Post-Cold War conflicts have become contests between powerful armies and inferior forces that use violent and nonviolent means meant to wear down, rather than vanquish opponents
Some analysts contend that the age of unquestioned Western military superiority has ended. They point to Iraq where the U.S., the world's only superpower, finds itself in a protracted conflict with an inferior enemy force and Israel's campaign in southern Lebanon last summer.
After decades of failed attempts by Arab states to fight Israel with conventional armies built on the Western model, actors like the Palestine Liberation Organization, Hamas and Hezbollah have come up with a new strategy. It blends violent and non-violent means intended to exhaust, not defeat a superior military force.
Boston University military historian Andrew Bacevich says that although this new way of warfare does not pose a threat to the West, it can prevent conventional armies from achieving decisive results. "These are the methods we see on display day after frustrating day in Iraq. It's ambushes, suicide bombing attacks, assassinations and the intimidation of the population. It includes propaganda and efforts to rouse the population to engage in popular resistance. It's a way of warfare, which poses an acute challenge to a conventionally organized Western nation state trying to defeat it," says Bacevich.
He adds that the battlefields and frontlines of such conflicts are hard to define and that wars that are expected to be short often become open-ended.
Cunning and Nimble Adversaries
Some experts, among them Max Boot, a Senior Fellow for National Security Studies at the Council on Foreign Relations in New York, say the West is losing the battle in the war on terrorism to adversaries that are as agile as they are cunning.
"Our enemies are very nimble, very networked, very quick to adapt. They are able to run this global insurgency with command and control, propaganda, recruiting, financing - - so many elements depending on this new technology.
We are having a hard time keeping up. What we have been seeing is the limits of the conventional military and conventional government, which is not adapted to the kind of challenge that we face today," says Boot.
He contends that U.S. armed forces are burdened with a bureaucratic structure that worked well in the Cold War, but not today. He says one way to transform the Pentagon is to further outsource its operations.
The use of private contractors increased significantly after the end of the Cold War. Nearly all of the international civilian police officers the U.S. have sent to the Balkans in the 1990s, have come from the private sector.
Hired Guns
Robert Young Pelton, author of the book: Licensed to Kill: Hired Guns in the War on Terror, says proponents of contracting military tasks contend it is cost-efficient.

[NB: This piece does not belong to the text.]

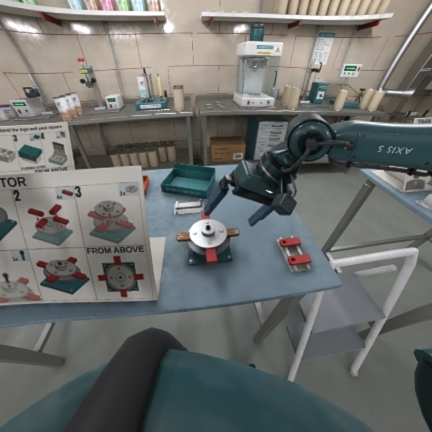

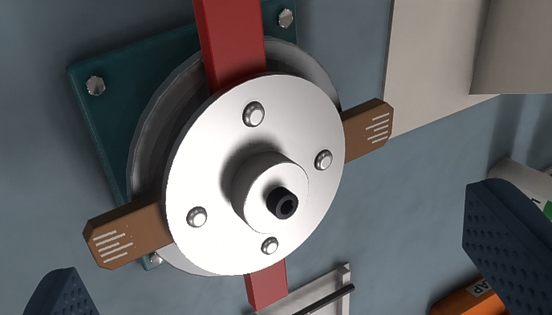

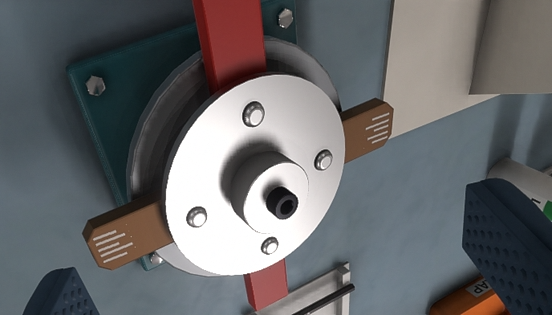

He says their jobs range from training soldiers and police officers to providing security to construction companies, diplomatic missions and NGOs.
According to Pelton, "The idea of outsourcing traditional military tasks is a part of the surge mentality that was formed after the Cold War. If you had a task, like Somalia or Bosnia, you don't want to build the military operation and keep paying those people for 20 or 40 years, so you outsource it. This is supposed to be a short-term, one time need."
Pelton says privatizing military operations has accelerated since the U.S.-led military action in Iraq. He notes that America's largest partner in Iraq today is not Britain, but the more than 100-thousand private U.S. contractors that operate there. And that the companies recruit from around the world -- from Nepal and Israel to Nicaragua and South Africa.
Analyst Max Boot says private contractors could even be used as combat soldiers. He notes that Blackwater USA, a top U.S. security corporation, recently offered several thousand recruits for hire in hotspots in Africa. "Companies like Blackwater or others are able to be more flexible, more adaptive than the U.S. government. And, for example, in Darfur [in Somalia] we [i.e., the United States] are not going to make a massive military commitment," says Boot.
"It would make a lot of sense for somebody, whether the U.S. government, NATO or the U.N., or Bill Gates or George Soros to simply hire somebody like Blackwater to go in there, clean it out and stop the ethnic cleansing, which they could probably do more efficiently and cheaply than any U.N. blue helmets that might ever arrive."
Military Tradition
But other experts, including Richard May, a military analyst at the Center for Defense Information, argue that private armies owe allegiance to no country or government and are unregulated.
"As we transition more to these private companies, we become much more at their whim. They can start charging us whatever they want. They can start pushing their agenda a little more. By relying on these private military contractors, we are undermining the cohesiveness and the unity of a strong military with the defense of the state as its main goal. These contractors' main goal is to get paid, not the defense of a country," says May.
Military historian, Andrew Bacevich notes the U.S. military reflects American values and historical experience. "It's an expression of Western culture -- American culture -- of Western history, of American history," says Bacevich. "And so it's not simply bureaucratic stubbornness that limits the amount of change that the military can undertake. It comes from all kinds of other factors."
Bacevich argues that over-reliance on private contractors could affect U.S. military operations. While he agrees with calls to streamline America's military, Bacevich says change should encompass the traditional values of the armed forces -- including tolerance and respect for the rule of law -- principles that distinguish U.S. intentions from those of its adversaries.